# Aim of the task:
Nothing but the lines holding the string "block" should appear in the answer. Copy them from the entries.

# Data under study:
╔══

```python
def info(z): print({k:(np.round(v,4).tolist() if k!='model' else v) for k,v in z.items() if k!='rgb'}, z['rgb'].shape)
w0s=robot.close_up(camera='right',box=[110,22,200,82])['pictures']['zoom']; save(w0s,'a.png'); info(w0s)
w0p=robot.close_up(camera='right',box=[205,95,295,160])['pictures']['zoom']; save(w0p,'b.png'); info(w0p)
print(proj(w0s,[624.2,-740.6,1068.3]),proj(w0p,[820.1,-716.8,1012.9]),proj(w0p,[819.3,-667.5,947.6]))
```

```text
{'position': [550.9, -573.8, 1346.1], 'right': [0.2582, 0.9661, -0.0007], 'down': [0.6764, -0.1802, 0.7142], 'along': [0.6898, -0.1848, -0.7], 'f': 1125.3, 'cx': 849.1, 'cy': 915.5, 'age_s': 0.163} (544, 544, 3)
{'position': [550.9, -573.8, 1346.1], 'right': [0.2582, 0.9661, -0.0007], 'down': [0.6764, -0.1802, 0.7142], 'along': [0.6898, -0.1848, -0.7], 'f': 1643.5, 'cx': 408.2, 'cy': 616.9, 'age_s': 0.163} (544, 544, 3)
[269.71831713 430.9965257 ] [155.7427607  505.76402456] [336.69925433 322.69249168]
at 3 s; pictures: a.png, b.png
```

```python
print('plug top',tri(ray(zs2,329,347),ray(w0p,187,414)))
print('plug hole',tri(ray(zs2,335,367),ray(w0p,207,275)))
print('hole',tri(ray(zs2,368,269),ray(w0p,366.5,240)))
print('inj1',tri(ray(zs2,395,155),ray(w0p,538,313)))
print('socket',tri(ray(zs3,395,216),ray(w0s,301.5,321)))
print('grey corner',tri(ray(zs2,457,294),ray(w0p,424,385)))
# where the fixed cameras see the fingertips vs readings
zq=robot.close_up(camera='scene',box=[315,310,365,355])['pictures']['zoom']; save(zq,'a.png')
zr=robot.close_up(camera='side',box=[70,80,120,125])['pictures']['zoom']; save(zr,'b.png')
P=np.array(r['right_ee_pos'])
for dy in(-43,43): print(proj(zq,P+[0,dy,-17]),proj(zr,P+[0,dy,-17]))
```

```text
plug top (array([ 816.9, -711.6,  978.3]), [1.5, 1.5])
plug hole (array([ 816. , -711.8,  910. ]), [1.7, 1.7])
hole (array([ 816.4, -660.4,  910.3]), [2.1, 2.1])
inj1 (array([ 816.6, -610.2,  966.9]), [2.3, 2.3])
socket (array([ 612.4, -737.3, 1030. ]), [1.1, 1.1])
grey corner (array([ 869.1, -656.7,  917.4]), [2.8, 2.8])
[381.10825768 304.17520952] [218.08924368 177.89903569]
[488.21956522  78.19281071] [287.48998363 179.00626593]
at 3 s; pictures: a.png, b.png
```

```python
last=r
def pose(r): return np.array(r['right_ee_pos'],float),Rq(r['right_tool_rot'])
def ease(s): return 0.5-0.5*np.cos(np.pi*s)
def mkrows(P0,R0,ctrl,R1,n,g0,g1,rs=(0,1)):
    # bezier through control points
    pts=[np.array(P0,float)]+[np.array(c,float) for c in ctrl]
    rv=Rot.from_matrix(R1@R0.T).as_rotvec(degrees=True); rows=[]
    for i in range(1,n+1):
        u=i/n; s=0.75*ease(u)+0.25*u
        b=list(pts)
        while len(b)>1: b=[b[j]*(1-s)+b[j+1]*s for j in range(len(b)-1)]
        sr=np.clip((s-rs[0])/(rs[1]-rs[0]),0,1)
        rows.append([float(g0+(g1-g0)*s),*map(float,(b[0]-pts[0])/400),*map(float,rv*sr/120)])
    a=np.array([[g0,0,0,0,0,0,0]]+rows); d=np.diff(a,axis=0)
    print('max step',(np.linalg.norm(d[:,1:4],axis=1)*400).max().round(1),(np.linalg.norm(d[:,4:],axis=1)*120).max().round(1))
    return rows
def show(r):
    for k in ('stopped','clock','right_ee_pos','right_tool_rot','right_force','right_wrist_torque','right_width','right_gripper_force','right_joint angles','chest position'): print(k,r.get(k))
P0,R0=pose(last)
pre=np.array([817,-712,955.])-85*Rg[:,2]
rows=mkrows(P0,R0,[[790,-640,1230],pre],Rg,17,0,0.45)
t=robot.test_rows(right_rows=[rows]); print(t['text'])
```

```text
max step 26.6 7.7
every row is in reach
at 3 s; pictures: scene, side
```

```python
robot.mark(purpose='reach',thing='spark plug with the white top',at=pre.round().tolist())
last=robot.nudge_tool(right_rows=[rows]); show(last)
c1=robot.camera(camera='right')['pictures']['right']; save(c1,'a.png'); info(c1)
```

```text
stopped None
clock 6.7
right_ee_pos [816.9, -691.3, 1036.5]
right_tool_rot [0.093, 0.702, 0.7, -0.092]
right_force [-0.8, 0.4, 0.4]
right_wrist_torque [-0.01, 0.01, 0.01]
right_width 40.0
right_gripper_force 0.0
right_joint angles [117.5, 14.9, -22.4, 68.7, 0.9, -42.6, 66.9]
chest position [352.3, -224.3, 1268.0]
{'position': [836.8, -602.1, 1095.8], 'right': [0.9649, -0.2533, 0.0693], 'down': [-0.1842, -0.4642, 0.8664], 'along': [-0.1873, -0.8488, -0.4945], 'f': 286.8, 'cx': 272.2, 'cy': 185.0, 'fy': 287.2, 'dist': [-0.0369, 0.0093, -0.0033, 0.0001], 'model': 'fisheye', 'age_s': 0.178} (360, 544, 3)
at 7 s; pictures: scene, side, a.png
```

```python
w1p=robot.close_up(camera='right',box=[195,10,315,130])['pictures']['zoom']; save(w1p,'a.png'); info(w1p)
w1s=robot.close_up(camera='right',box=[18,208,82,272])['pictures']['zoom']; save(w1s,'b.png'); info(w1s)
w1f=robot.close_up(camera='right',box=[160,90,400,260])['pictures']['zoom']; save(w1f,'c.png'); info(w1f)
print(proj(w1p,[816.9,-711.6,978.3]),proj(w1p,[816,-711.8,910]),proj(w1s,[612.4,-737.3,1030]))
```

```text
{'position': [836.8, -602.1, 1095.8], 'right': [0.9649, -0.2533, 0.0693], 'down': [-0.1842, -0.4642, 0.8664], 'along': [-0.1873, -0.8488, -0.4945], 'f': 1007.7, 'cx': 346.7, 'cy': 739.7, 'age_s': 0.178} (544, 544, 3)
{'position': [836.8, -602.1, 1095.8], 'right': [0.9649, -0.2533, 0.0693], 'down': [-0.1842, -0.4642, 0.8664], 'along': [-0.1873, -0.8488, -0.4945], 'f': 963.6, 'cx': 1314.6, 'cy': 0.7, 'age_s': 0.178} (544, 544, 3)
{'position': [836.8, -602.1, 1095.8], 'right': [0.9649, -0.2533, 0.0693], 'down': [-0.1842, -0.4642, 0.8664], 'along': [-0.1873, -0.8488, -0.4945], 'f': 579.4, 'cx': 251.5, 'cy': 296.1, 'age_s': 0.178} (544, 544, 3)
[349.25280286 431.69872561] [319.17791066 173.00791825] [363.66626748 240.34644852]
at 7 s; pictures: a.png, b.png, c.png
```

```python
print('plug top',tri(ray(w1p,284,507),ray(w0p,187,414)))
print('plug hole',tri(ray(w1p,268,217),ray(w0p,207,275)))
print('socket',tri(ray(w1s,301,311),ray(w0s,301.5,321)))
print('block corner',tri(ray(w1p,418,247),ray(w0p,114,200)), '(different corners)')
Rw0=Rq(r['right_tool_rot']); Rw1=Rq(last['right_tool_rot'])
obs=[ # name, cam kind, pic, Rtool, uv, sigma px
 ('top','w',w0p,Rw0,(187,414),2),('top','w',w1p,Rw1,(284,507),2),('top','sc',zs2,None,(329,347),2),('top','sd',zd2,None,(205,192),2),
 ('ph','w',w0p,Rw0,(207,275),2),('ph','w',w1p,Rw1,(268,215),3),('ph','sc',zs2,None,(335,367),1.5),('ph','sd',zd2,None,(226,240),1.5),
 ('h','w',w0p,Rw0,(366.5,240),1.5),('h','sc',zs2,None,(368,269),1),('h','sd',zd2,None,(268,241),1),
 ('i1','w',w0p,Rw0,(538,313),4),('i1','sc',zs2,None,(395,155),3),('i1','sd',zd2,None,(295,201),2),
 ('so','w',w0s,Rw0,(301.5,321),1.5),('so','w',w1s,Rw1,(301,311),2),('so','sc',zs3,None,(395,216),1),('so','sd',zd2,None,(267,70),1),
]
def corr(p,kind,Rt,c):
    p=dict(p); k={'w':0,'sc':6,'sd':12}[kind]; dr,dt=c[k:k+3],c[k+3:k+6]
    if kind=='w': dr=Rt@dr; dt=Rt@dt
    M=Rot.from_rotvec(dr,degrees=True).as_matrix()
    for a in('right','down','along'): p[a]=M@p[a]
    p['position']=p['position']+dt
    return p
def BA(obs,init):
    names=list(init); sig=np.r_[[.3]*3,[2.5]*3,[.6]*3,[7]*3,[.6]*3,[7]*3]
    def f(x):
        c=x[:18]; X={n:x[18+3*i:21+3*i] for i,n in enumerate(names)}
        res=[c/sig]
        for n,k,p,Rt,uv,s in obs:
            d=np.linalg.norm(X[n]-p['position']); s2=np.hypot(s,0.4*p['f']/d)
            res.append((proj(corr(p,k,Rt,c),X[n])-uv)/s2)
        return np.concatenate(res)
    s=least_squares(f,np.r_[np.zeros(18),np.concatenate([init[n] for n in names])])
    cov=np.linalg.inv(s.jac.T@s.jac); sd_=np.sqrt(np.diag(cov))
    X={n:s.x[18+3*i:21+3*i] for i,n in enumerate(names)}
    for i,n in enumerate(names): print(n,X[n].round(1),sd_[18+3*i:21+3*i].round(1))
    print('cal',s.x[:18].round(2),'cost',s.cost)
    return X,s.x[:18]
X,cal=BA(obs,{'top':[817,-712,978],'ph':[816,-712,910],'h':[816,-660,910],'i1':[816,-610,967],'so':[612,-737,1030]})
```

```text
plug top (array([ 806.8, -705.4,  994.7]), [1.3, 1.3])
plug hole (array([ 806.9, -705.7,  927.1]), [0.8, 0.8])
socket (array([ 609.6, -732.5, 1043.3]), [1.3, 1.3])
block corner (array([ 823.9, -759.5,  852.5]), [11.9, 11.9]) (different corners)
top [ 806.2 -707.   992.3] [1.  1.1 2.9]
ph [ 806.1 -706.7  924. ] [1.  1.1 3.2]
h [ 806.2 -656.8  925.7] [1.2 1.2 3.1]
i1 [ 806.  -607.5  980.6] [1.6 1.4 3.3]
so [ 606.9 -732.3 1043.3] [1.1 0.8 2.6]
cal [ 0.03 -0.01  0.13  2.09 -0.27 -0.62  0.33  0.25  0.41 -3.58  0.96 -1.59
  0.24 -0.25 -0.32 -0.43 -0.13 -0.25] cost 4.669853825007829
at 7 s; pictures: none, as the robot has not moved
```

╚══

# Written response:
print('block corner',tri(ray(w1p,418,247),ray(w0p,114,200)), '(different corners)')
block corner (array([ 823.9, -759.5,  852.5]), [11.9, 11.9]) (different corners)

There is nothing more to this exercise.